In this example, other options won’t be considered if a parenthesis is parsed:

atom
    =
    | '(' ~ @:expre ')'
    | int
    | bool
    ;

There are also options in optional expressions, because [foo] is equivalent to (foo|()).

There are options also in closures, because of a similar equivalency, so the following rule will fail if expression is not parsed after an = is parsed, while the version without the ~ would succeed over a partial parse of the name '=' expression ahead in the input:

parameters
    =
    ','.{name '=' ~ expression}
    ;

s%{ e }+

Positive join. Inspired by Python’s str.join(), it parses the same as this expression:

e {s ~ e}

yet the result is a single list of the form:

[e, s, e, s, e, ...]

Use grouping if s is more complex than a token or a pattern:

(s t)%{ e }+

s%{ e } or s%{ e }*

Join. Parses the list of s-separated expressions, or the empty closure. It is equivalent to:

s%{e}+|{}

op<{ e }+

Left join. Like the join expression, but the result is a left-associative tree built with tuple(), in wich the first element is the separator (op), and the other two elements are the operands.

The expression:

'+'<{/\d+/}+

Will parse this input:

1 + 2 + 3 + 4

To this tree:

(
   '+',
   (
       '+',
       (
           '+',
           '1',
           '2'
       ),
       '3'
   ),
   '4'
)

op>{ e }+

Right join. Like the join expression, but the result is a right-associative tree built with tuple(), in wich the first element is the separator (op), and the other two elements are the operands.

The expression:

'+'>{/\d+/}+

Will parse this input:

1 + 2 + 3 + 4

To this tree:

(
   '+',
   '1',
   (
       '+',
       '2',
       (
           '+',
           '3',
           '4'
       )
   )
)

s.{ e }+

Positive gather. Like positive join, but the separator is not included in the resulting AST.

s.{ e } or s.{ e }*

Gather. Like the join, but the separator is not included in the resulting AST. It is equivalent to:

s.{e}+|{}

&e

Positive lookahead. Succeed if e can be parsed, but do not consume any input.

!e

Negative lookahead. Fail if e can be parsed, and do not consume any input.

'text' or "text"

Match the token text within the quotation marks.

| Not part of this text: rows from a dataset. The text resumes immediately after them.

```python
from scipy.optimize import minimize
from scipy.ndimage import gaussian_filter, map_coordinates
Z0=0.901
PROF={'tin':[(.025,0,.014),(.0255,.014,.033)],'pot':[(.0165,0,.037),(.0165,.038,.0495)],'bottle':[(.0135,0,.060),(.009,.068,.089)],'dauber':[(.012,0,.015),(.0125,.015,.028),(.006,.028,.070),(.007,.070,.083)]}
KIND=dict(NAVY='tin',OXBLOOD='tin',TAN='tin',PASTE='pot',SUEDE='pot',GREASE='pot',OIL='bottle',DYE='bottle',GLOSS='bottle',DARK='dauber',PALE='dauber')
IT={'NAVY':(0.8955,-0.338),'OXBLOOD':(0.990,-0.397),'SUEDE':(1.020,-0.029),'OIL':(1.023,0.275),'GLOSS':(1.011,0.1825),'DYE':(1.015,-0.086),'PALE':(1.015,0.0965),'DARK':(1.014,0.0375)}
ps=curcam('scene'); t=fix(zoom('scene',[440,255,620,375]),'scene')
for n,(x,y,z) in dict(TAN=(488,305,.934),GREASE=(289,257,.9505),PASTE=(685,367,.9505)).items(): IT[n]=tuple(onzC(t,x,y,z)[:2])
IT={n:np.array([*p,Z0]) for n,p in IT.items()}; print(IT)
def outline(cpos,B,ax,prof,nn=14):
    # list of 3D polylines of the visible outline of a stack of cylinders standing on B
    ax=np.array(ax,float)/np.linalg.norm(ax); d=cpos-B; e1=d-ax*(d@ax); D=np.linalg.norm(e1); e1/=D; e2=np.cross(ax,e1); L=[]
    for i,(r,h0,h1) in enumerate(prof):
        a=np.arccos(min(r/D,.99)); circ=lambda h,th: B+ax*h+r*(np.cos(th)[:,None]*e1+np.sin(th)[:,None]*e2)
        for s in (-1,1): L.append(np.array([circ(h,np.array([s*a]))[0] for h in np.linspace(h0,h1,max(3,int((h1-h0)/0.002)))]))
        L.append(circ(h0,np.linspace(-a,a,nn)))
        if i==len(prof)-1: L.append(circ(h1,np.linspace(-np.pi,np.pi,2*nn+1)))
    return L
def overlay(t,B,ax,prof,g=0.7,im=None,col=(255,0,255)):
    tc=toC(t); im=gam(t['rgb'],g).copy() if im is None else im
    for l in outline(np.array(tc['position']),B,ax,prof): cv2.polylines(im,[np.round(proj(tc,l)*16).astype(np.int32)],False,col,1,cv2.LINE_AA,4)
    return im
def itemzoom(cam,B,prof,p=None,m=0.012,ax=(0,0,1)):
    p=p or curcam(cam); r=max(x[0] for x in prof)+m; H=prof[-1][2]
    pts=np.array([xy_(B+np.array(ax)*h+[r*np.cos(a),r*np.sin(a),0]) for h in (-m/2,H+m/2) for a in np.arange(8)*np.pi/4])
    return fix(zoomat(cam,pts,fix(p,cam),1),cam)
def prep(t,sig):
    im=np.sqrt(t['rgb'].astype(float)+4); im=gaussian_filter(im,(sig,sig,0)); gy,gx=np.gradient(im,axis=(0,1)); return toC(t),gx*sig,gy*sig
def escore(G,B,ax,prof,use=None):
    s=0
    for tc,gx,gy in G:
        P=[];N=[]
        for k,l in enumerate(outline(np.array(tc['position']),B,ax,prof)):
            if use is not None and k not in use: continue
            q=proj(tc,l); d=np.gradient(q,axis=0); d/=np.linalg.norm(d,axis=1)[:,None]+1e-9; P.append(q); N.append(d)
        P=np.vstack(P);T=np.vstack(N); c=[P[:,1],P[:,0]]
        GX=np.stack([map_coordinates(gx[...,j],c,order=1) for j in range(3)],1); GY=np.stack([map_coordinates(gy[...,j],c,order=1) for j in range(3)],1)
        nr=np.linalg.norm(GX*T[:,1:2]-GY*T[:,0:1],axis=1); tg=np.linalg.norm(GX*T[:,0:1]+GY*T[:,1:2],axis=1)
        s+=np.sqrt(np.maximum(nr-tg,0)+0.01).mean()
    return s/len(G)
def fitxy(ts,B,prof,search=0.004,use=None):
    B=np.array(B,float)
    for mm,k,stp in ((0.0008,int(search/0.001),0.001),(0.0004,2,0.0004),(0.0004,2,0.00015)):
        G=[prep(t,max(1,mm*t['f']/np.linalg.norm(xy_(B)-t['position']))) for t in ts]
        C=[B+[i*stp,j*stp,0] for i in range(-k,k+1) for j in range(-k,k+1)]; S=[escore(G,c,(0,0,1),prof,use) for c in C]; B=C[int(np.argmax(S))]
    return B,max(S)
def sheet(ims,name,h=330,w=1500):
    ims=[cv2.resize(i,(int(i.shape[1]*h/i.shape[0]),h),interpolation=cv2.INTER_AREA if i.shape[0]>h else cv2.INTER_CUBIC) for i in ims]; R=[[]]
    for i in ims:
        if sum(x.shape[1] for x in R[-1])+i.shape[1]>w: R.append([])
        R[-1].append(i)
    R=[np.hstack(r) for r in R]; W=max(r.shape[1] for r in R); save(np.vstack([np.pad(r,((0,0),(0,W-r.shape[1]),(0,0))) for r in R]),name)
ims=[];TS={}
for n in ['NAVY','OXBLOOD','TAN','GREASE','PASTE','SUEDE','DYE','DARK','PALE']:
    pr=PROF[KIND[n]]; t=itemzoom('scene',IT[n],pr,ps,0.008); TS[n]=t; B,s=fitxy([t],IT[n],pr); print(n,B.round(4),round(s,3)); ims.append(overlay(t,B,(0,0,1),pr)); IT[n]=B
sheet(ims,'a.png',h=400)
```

Note that if text is alphanumeric, then 竜 TatSu will check that the character following the token is not alphanumeric. This is done to prevent tokens like IN matching when the text ahead is INITIALIZE. This feature can be turned off by passing nameguard=False to the Parser or the Buffer, or by using a pattern expression (see below) instead of a token expression. Alternatively, the @@nameguard or @@namechars directives may be specified in the grammar:

@@nameguard :: False

or to specify additional characters that should also be considered part of names:

@@namechars :: '$-.'

r'text' or r"text"

Match the token text within the quotation marks, interpreting text like Python’s raw string literals.

?"regexp" or ?'regexp' or /regexp/

The pattern expression. Match the Python regular expression regexp at the current text position. Unlike other expressions, this one does not advance over whitespace or comments. For that, place the regexp as the only term in its own rule.

The regex is interpreted as a Python raw string literal and passed the Python re module using match() at the current position in the text. The returned AST has the semantics of re.findall(pattern, text)[0] (a tuple if there is more than one group), so use (?:) for groups that should not be in the resulting AST.

Consecutive patterns are concatenated to form a single one.

/./

The any expression, matches the next position in the input. It works exactly like the ?'.' pattern, but is implemented at the lexical level, without regular expressions.

->e

The “skip to” expression; useful for writing recovery rules.

The parser will advance over input, one character at time, until e matches. Whitespace and comments will be skipped at each step. Advancing over input is done efficiently, with no regular expressions are involved.

The expression is equivalent to:

{ !e /./ } e

A common form of the expression is ->&e, which is equivalent to:

{ !e /./ } &e

This is an example of the use of the “skip to” expression for recovery:

statement =
    | if_statement
    # ...
    ;

if_statement
    =
    | 'if' condition 'then' statement ['else' statement]
    | 'if' statement_recovery
    ;

statement_recovery = ->&statement ;

`constant`

Match nothing, but behave as if constant had been parsed.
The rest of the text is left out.